Xi, Putin, and Kim to Unite at Beijing Military Parade in Symbolic Show of Defiance Against the West

A triptych-style collage featuring three separate vertical portraits of world leaders. On the left is Vladimir Putin in a dark suit with a patterned tie. In the center is Xi Jinping in a dark suit with a blue tie, standing behind a wooden podium. On the right is Kim Jong Un in a black suit, leaning forward at a podium. The images are separated by thin black borders.

On September 3rd, 2025, three of the most consequential and most scrutinized leaders in the world will stand together in Tiananmen Square.

Chinese President Xi Jinping will host Russian President Vladimir Putin and North Korean leader Kim Jong Un at a massive military parade in Beijing, marking the 80th anniversary of the end of World War II. Chinese state media has confirmed all three will appear on the same stage.

On the surface, it’s a commemoration. In reality, analysts say, it’s something far more deliberate.


This Isn’t Just a Parade, It’s a Statement

The choreography of this event is not accidental.

Bringing Xi, Putin, and Kim together in one of the world’s most symbolically loaded public spaces the same square where China has historically staged its most powerful shows of military strength is a carefully constructed political signal. Each leader is there by choice, and the image they will project together is exactly the one Beijing intends.

“This is not just a parade, it’s a message,” said one Asia Pacific security analyst. “By standing together, these leaders are signaling that they are prepared to counterbalance Western pressure and sanctions with a united front.”

All three nations are currently living under significant Western economic and diplomatic pressure. China faces sweeping U.S. trade and technology restrictions. Russia is operating under the most extensive sanctions regime in modern history over its war in Ukraine. North Korea has been isolated by international sanctions for years. Standing together in Tiananmen Square is their collective answer to that pressure.


The Guest List Tells Its Own Story

Beijing has framed the commemoration as a non Western gathering and the attendance list makes that point without needing a single word of explanation.

Joining Xi, Putin, and Kim will be leaders from Iran, Belarus, Indonesia, and Cuba a lineup that reads like a who’s who of nations operating outside the Western diplomatic orbit.
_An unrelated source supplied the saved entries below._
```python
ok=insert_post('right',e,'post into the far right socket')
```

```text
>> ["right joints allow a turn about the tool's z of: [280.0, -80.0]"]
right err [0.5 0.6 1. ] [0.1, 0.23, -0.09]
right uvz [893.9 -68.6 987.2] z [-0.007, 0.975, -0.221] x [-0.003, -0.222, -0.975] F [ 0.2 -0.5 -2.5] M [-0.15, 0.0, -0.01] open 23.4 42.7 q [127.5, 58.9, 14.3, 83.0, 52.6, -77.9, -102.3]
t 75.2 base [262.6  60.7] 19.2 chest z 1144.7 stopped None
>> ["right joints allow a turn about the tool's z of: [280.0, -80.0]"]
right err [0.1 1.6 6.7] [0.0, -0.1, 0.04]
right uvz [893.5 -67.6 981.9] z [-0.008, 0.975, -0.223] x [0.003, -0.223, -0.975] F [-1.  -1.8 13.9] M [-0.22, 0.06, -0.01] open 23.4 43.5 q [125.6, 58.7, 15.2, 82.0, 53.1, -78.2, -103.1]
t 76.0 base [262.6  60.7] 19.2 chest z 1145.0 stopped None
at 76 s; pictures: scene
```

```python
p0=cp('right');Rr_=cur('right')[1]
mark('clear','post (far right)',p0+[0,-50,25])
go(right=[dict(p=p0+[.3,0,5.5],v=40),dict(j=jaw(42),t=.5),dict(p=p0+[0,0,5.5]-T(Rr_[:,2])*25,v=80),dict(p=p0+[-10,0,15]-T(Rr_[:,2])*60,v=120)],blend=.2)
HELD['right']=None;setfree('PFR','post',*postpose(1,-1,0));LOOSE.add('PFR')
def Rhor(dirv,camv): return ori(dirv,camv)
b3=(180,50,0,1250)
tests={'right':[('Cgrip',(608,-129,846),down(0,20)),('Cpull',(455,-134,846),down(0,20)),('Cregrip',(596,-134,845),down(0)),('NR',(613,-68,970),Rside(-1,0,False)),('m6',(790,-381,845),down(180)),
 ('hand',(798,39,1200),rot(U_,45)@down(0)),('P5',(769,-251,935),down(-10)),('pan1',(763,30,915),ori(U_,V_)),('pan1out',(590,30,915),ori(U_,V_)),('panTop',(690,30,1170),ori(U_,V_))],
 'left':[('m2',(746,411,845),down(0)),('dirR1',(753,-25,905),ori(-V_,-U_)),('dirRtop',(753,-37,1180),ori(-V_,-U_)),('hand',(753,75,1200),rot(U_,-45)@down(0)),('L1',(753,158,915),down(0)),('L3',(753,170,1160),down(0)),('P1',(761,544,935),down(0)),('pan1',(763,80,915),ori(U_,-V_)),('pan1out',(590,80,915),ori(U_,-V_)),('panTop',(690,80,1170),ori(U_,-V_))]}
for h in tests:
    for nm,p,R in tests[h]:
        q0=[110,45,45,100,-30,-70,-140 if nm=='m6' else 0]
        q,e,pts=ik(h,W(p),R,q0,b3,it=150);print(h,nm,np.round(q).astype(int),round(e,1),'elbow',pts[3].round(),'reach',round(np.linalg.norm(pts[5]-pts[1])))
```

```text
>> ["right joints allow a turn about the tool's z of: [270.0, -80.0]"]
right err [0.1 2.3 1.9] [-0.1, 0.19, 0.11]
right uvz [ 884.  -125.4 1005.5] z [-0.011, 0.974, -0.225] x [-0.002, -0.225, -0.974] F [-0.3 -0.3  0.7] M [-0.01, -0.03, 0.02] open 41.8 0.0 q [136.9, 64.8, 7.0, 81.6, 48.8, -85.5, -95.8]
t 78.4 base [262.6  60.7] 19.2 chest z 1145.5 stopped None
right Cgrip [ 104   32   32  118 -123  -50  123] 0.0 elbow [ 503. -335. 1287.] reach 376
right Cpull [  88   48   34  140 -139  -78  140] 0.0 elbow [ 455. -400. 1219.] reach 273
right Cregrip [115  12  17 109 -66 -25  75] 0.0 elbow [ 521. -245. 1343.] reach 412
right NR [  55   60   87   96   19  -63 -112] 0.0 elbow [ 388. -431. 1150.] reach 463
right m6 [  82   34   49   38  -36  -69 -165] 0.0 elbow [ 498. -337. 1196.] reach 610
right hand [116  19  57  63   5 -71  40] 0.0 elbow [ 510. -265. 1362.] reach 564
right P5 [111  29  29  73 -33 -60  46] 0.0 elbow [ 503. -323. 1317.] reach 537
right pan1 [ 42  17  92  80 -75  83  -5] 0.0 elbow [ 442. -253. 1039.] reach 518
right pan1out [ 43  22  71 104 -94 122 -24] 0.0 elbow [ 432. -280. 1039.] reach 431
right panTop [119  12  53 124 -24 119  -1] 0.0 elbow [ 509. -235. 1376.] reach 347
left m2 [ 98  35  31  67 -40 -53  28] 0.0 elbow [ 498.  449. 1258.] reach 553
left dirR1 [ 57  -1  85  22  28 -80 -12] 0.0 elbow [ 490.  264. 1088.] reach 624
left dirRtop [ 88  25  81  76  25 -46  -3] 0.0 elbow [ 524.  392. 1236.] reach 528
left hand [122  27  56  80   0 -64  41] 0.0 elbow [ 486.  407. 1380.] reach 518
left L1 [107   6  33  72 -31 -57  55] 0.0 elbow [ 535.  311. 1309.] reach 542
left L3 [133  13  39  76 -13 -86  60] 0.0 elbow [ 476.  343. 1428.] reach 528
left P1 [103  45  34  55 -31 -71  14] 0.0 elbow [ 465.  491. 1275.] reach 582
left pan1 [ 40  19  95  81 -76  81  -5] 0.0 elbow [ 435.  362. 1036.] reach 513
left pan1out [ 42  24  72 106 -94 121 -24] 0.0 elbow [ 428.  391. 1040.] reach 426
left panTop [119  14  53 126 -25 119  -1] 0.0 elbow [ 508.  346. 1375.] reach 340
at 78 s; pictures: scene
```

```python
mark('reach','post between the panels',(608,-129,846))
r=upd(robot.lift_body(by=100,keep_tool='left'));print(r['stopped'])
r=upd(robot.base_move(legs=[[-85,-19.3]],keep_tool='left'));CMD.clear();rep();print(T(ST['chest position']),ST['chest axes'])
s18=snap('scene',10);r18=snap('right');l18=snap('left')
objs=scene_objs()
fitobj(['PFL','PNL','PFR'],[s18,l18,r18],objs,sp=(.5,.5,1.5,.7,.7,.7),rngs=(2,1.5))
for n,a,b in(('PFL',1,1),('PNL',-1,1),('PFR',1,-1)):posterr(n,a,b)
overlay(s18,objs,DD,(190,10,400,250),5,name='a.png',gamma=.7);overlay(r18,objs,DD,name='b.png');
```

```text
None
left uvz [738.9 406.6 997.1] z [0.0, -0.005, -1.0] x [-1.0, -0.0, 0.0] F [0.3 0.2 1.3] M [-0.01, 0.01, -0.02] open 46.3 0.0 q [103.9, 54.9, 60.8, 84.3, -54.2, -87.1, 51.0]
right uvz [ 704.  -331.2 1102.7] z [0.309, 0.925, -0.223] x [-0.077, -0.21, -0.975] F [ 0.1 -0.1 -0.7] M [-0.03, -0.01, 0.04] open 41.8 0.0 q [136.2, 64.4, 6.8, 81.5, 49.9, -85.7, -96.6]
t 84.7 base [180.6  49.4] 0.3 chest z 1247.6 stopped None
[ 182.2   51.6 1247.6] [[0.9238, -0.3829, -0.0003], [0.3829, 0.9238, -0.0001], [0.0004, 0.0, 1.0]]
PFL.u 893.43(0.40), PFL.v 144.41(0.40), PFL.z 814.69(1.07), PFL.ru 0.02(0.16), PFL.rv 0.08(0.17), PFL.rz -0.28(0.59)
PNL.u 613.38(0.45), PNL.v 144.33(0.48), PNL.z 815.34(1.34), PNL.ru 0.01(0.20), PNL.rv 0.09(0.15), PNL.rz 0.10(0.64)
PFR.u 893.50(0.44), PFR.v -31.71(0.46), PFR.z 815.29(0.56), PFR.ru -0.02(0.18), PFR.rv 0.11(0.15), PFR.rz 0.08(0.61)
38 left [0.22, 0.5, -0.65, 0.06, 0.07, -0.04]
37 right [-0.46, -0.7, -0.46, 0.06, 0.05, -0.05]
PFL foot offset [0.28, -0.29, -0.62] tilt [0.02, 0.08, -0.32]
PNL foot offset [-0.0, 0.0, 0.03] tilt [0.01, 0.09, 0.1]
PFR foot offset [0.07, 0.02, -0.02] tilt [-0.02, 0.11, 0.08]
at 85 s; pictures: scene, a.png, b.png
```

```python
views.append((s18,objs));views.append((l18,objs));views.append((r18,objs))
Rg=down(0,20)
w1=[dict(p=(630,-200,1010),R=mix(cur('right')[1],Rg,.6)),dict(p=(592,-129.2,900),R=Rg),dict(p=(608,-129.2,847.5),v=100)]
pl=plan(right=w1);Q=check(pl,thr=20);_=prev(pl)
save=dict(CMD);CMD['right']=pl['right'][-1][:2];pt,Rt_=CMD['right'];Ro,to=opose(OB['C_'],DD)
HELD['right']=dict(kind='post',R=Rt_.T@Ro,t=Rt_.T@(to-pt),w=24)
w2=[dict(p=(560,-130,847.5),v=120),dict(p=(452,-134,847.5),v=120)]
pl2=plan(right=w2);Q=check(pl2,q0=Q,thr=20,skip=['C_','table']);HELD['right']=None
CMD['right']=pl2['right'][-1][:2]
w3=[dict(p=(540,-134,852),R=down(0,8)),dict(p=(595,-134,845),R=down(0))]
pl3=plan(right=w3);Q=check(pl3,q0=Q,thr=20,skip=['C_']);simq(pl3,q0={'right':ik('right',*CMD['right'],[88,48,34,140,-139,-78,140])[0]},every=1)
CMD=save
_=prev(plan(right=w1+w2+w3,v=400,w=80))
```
Conspicuously absent are the heads of any major Western democracy.

The lone exception is Slovakia’s Prime Minister, whose attendance will make him the only Western leader present in a room otherwise defined by its distance from Washington and Brussels.

That contrast deliberate or not captures exactly the kind of global polarization that is reshaping international politics in 2025.


Kim Jong Un’s First China Visit in Six Years

For North Korea’s Kim Jong Un, this trip carries particular weight.

He has not set foot in China in six years. Foreign travel of any kind has been rare for Kim since the COVID-19 pandemic effectively sealed North Korea off from the outside world. His decision to make Beijing the destination for this return signals a serious push to deepen ties with his two most critical allies at a moment when Pyongyang needs both more than ever.

North Korea’s survival under international sanctions depends heavily on its relationships with China and Russia economically, diplomatically, and increasingly, militarily. Western intelligence agencies have accused Pyongyang of supplying artillery shells, missiles, and other munitions to Russia for use in the war in Ukraine, a claim that has intensified international scrutiny of the Pyongyang-Moscow relationship.

Kim’s presence in Beijing isn’t just symbolic. It’s a working visit dressed up in parade clothes.


What China Plans to Show the World

The parade itself is expected to be one of China’s largest military showcases in years.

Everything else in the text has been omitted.